July 19th, 2024.
Symmetry appears everything in physics. It is sometimes used to argue the construction of an object (say, constructing a spin 1/2 Lagrangian (density) through Lorentz invariance/symmetry), but other times we use it to break things down such as integrals.
If we have an integral over all $d $-dimensions and the integrand depends only on the radial distance, then all of the angular integration follows almost trivially.
In this post we will find a formula to do this quickly. The first to note is that the angular integration gives none other than the surface area of a $d $-dimensional unit sphere. We will show that this area is equal to
\[\text{Area} =\frac{2\pi ^{d/2}}{\Gamma \left( \frac{1}{2}d \right) } \tag{i}\]Where $d $, again, is the number of dimensions, and $\Gamma $ is the Euler gamma function:
\[\Gamma (z)=\int_{0}^{\infty } t^{z-1}e^{-t}dt \]This blog post serves a similar purpose the last blog (number 10). The advantage of using Eq. (i) to break down a $d $-dimensional integral is to get a 1-dimensional (radial) integral, which can be computed with less complications.
We will find the desired expression by performing the integral $\int d^{d}xe^{-x^2 } $ both in Cartesian and spherical coordinates.
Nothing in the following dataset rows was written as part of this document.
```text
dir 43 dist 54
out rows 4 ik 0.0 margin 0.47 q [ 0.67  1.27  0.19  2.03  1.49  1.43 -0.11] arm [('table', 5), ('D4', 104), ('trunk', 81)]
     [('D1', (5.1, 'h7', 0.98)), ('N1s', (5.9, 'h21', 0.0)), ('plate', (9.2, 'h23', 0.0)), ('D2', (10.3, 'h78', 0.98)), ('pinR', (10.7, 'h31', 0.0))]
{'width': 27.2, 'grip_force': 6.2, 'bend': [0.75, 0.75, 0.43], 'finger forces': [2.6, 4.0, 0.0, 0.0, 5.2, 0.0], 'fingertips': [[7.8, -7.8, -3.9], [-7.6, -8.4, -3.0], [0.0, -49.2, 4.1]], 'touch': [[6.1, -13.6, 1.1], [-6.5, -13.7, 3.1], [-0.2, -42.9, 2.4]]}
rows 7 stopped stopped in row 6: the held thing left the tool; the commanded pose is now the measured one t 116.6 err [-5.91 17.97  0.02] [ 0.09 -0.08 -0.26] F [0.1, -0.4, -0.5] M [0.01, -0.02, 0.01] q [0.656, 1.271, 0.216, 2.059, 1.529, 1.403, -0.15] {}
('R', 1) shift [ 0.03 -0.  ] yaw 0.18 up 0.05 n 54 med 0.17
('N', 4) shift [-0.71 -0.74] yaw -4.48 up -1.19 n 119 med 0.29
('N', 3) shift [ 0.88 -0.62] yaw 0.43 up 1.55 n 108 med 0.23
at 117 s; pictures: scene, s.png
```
We start by recalling that
\[\int_{-\infty }^{\infty } e^{-x^2 }dx = \sqrt{\pi } \]So the Cartesian integral is:
\begin{align*} \int_{-\infty }^{\infty } d^d x e^{-x^2 } &= \int_{-\infty }^{\infty } d^{d}xe^{-x_2 ^2 -\cdots -x_d^2 } \\ &= \sqrt{\pi }^{d} \tag{ii} \end{align*}For the spherical integral, we recall that
\[d^{d}x\rightarrow d\Omega dr r^{d-1} \]Where the $dr $ integral goes from $0 $ to $\infty $. Further, $x^2 \rightarrow r^2 $. We see that the integral in spherical coordinates is:
\begin{align*} \int d\Omega dr r^{d-1}e^{-r^2 } &= \int d\Omega \int_{0}^{\infty } dr\;r^{d-1}e^{-r^2 } \\ &= \Omega \int_{0}^{\infty } dr\;r^{d-1}e^{-r^2 }\\ \text{let $r^2 =u $, so $du=2rdr $} \;\;\;\;\; &= \Omega \int_{0}^{\infty } du\frac{1}{2}r^{d-2}e^{-u}\\ &= \frac{\Omega }{2} \int_{0}^{\infty } du (r^2 )^{\frac{d-2}{2}}e^{-u}\\ &= \frac{\Omega }{2} \int_{0}^{\infty } du u^{\frac{d-2}{2}}e^{-u}\\ &= \frac{\Omega }{2} \int_{0}^{\infty } du u^{\frac{d}{2}-1}e^{-u}\\ &= \frac{\Omega }{2}\Gamma (d/2) \tag{iii} \end{align*}Where $\Omega $ denotes the area of the unit $d $-dimensional sphere.
We now equate equations (ii) and (iii) to find:
\[\text{Area}\equiv \Omega =\frac{2\pi ^{d/2}}{\Gamma \left( \frac{1}{2}d \right) } \]As stated in the introduction.
So far we only have the area of the unit $d $-dimensional sphere, but what do we do with this? Consider an integral of the form:
\[\int d^{d}x\;f(x^2 ) \]Where $f $ only depends on the radial part. Then we turn the $d $ integrals $\int dx_i $ into a single integral over the variable $k^2 $:
\[d^{d}x = \frac{\pi ^{d/2}}{\Gamma (d/2)}(x^2 )^{\frac{d}{2}-1}d(x^2 ) \]Where the integral over $x^2 $ goes from $0 $ to $\infty $. It is often useful to make the trivial substitution $x^2 \rightarrow v $ or some other variable to avoid confusion with the 2 in the exponent acting just as a label rather than as an actual number.